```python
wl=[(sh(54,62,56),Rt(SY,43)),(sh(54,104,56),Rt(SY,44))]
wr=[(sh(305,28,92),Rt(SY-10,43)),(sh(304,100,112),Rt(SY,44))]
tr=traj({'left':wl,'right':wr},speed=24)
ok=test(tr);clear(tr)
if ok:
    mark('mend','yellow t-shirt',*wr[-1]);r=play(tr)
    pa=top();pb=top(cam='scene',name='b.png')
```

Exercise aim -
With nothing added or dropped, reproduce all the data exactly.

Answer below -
```python
wl=[(sh(54,62,56),Rt(SY,43)),(sh(54,104,56),Rt(SY,44))]
wr=[(sh(305,28,92),Rt(SY-10,43)),(sh(304,100,112),Rt(SY,44))]
tr=traj({'left':wl,'right':wr},speed=24)
ok=test(tr);clear(tr)
if ok:
    mark('mend','yellow t-shirt',*wr[-1]);r=play(tr)
    pa=top();pb=top(cam='scene',name='b.png')
```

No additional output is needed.